Articles

Does the GDPR Have Momentum Left?

Regulations
James Grieco
James Grieco
Sep 26, 2023
5
min read
Does the GDPR Have Momentum Left?

Despite a few high profile fines issued, the focal point of data protection & privacy has not been the European Union so far in 2023. It’s an interesting development, given just how much more progressive and committed the European stance on data privacy has been over the past decade compared to the rest of the world. 

Yes, the EU saw the first phase of the Digital Services Act go into effect in August, but otherwise has had most of its attention fixed on enforcement and wondering what to do with AI. The United States and Asia, meanwhile, have been passing regulations and having conversations about how to move data privacy forward and balance it with economic development.

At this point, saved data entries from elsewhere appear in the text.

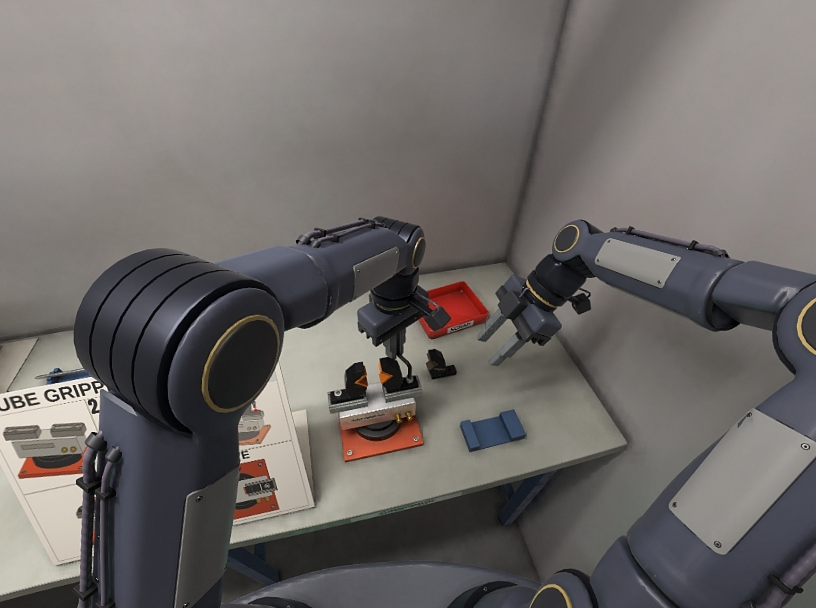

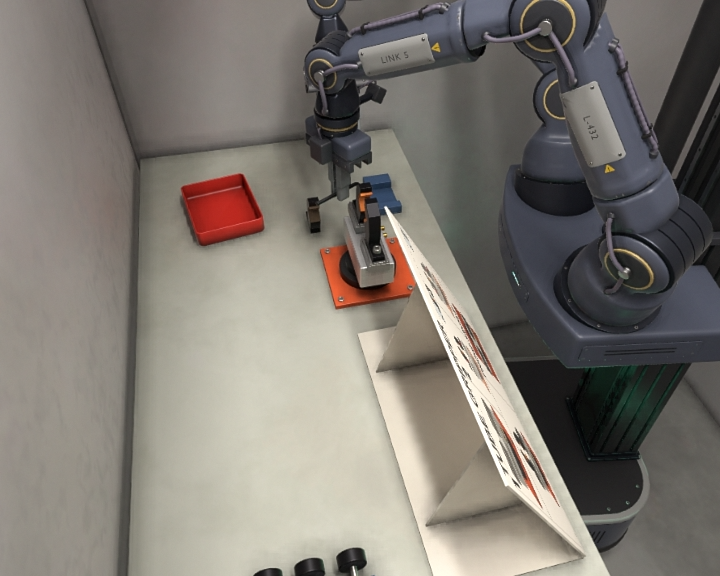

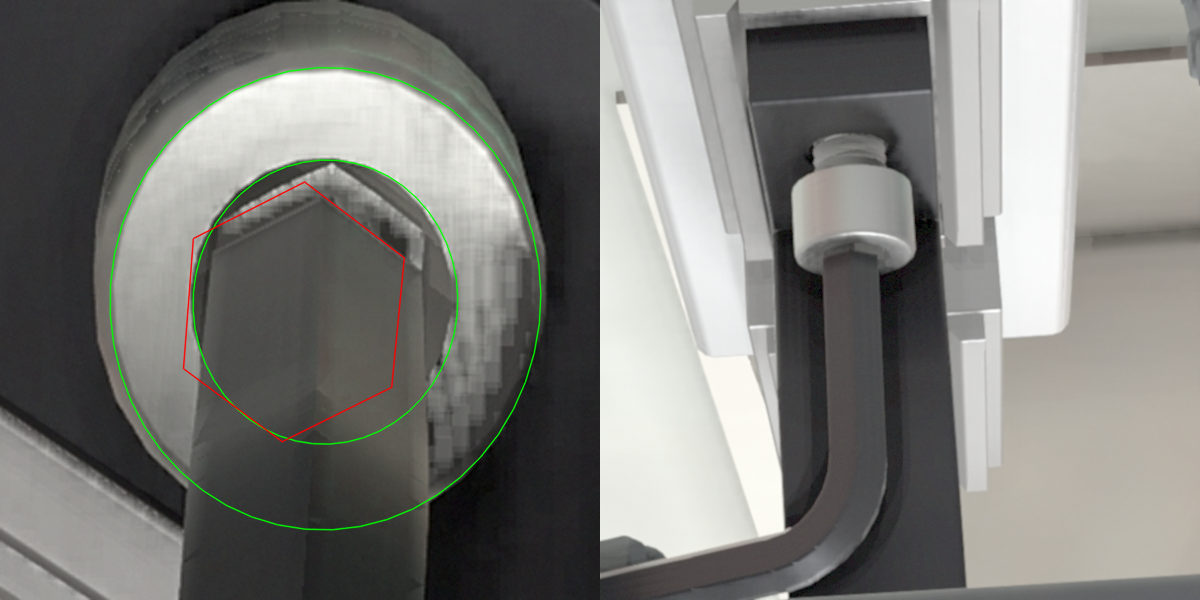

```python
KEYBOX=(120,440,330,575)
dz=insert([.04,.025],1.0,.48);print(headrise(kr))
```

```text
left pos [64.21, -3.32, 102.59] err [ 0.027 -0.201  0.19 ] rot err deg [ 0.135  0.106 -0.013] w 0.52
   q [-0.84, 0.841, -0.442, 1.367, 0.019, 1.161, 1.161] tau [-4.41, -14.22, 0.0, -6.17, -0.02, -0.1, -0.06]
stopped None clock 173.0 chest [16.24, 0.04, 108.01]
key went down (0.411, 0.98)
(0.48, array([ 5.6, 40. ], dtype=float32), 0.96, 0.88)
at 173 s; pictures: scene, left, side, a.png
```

Europe had some of these conversations years ago, in which case the rest of the world is catching up on the issues, but the gap is closing between the EU and other regions. If five years ago Europe was ten times more advanced on data privacy, today that number is maybe only twice as advanced. 

As of 2023, the GDPR is over 5 years old, but it has yet to see any major amendments and European data protection authorities still interpret various parts of the legislation differently, as evidenced by the vast disparity in the number of violations countries have brought against companies. The complex process of enforcing such a landmark regulation has clearly slowed progress on the European data protection front.

That doesn't mean Europe has fallen behind, far from it. Among other matters, Europe continues to tell the United States that its framework for data transfers between the two economies must be stronger for the EU board to deem it adequate. GDPR fines are still coming, in some cases with eye-popping figures. 

But the wheels are finally turning with speed for both American and Asian data protection. So far this year, eight American states and two major APAC nations have passed comprehensive data privacy laws, and a few more may pass before the year ends.

July 1, 2023 also marked a key date for U.S. data privacy, as California's CPRA, Colorado's CPA, and Connecticut's CTDPA all officially become effective. Suffice to say, a lot is happening.

There is finally momentum on data privacy in America, and even if all these bills fail to match the full scope of the GDPR, the bevy of regulations makes it feel like the gap in how both sides of the Atlantic approach data might be closing. The same is true for Asian countries like India, Vietnam, and Indonesia, all of which have new comprehensive data regulations that while similar to GDPR, each have their own unique flavor.

A large test in the coming year will be how these new laws adjust. The sphere is moving so fast, places like Connecticut had to drop a few major amendments to its law weeks before it went live to increase protections for children's data and health data. That’s what makes it so surprising that the EU has largely left the GDPR unchanged since 2018, despite only modest perceptions of the regulation’s success over that time.

Over the next year, there are legitimate questions about the new slate of regulations: Will India issue a fine over DPDP noncompliance? Will Texas tweak the language of the TDPSA? Most of these pertain to the U.S. and Asia, not Europe.

This is particularly true of California and the CCPA, which famously passed sweeping progressive amendments to its own regulations within 24 months of passing. The CPRA amendments will enter into full force in March 2024, but the state legislature has also passed the DELETE Act in 2023.

The DELETE Act appears revolutionary. It will provide consumers with the ability to remove their personal data from all California-based data brokers with a single, verifiable consumer request. This will serve as the flip side to the Global Privacy Control. One allows consumers to mass opt out of data processing, while the other allows them to issue mass DSRs to reclaim their data.

This law alone puts America data protection in a better spot relative to where it's previously ever been compared to the EU.  

Europe has paved the way and continues to push forward with the plow forward, but its pace has slowed and countries like the U.S. have greatly benefited from the set path, catching up faster than many assumed they would. As much of GDPR enforcement has been targeted at Big Tech, EU data regulators have gotten bogged down in expensive, lengthy legal battles.

That fact has brought us to a point where if the EU wants to continue its clear global leadership on data protection, it must come up with a better answer than Big Tech fines when asked what’s next for the GDPR. The DSA may be part of the solution, but with this field evolving so quickly, regulations need to as well.